Theory of spin waves in ferromagnetic (Ga,Mn)As

TL;DR

This paper develops a theoretical framework for understanding spin waves and magnetic anisotropy in (Ga,Mn)As, linking atomic interactions to macroscopic magnetic properties and explaining experimental observations.

Contribution

It introduces a variational-perturbation calculus approach to connect atomic quantum mechanics with macroscopic magnetic behavior in (Ga,Mn)As.

Findings

Dzyaloshinskii-Moriya interaction causes cycloidal spin structures.

Surface-like anisotropy appears in thicker films.

The theory matches some experimental stiffness values but not all.

Abstract

The collective behavior of spins in a dilute magnetic semiconductor is determined by their mutual interactions and influenced by the underlying crystal structure. Hence, we begin with the atomic quantum-mechanical description of this system using the proposed variational-perturbation calculus, and then turn to the emerging macroscopic picture employing phenomenological constants. Within this framework we study spin waves and exchange stiffness in the p-d Zener model of (Ga,Mn)As, its thin layers and bulk crystals described by the spds* tight-binding approximation.
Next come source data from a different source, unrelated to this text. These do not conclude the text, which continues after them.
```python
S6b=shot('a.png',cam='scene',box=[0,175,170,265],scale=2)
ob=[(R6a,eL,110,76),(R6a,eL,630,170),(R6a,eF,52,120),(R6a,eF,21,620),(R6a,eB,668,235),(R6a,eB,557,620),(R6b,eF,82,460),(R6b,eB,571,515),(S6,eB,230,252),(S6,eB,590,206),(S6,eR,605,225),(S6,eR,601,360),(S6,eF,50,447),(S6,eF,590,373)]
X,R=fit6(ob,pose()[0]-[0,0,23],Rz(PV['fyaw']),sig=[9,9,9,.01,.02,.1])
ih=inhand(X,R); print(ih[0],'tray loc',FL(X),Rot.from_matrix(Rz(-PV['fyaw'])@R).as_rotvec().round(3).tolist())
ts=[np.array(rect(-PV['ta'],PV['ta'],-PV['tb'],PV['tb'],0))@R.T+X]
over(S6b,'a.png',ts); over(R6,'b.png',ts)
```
Analyzing the anisotropic part of exchange, we find that the Dzyaloshinskii-Moriya interaction may lead to the cycloidal spin arrangement and uniaxial in-plane anisotropy in thin layers, resulting in a surface-like anisotropy in thicker films. We also derive and discuss the spin-wave contribution to magnetization and Curie temperature. Our theory reconstructs the values of stiffness determined from the temperature dependence of magnetization, but reproduces only partly those obtained from analyzing precession modes in (Ga,Mn)As thin films.